При этих словах молодая беличка, подававшая тарелку архиерею, вся зарделась от стыда.
— Доводить себя до этого не нужно, непорочность сохранять подобает, — промолвил наставительно архипастырь, направив свое поучение в сторону молоденькой белички и довольный тем, что имел случай преподать стыдливой юнице благое поучение косвенным образом и тем укрепить ее добродетель. — Дельно ты, мать Феодулия, рассуждаешь, — заметил владыка, — а все-таки потачки ей не давай, а для усмирения ее аки супостата ходи на нее всем христолюбивым воинством, — подсмеялся владыка.

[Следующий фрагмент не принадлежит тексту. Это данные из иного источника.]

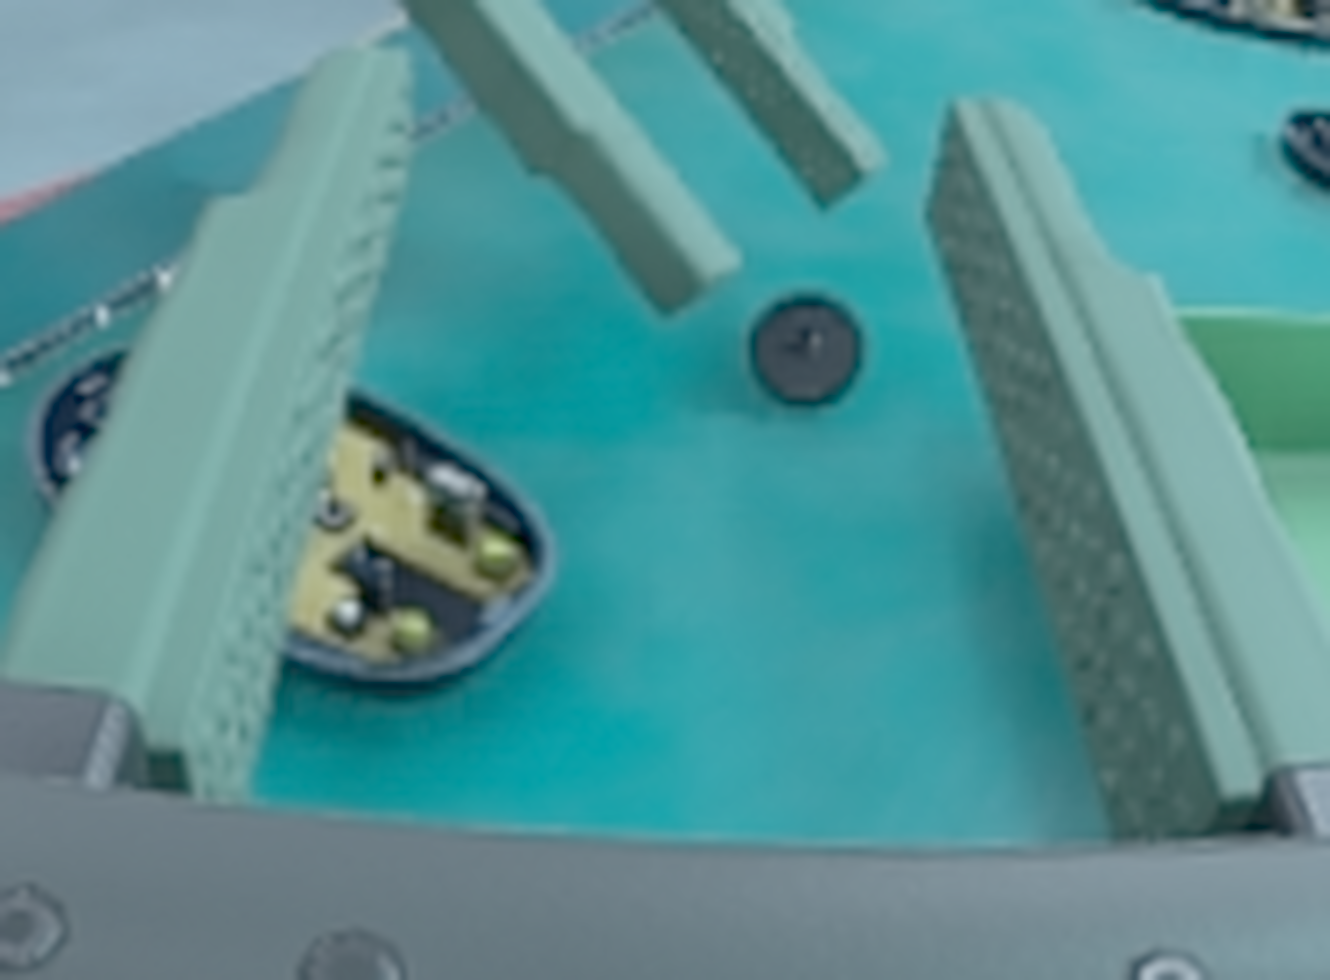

— Слушаю, преосвященный, но наперед дерзаю доложить, что все бесполезно будет: под шелепами она ревет благим матом, лежа на койке — постонет, поохает, а там, глядишь, все ей нипочем. Задай ей сам, преосвященнейший владыко, хорошего трезвону, авось твоего святительского гласа послушает, — жалобно пропищала мать игуменья.
— Как же! Послушает она меня, если и перед Святейшим Правительствующим Синодом чиниться посмела буйственной! Не хочу я ее видеть; еще, чего доброго, мой архиерейский сан опозорит. Вожжайся с ней, как сама знаешь! А мне что с бабами путаться — не черничка она!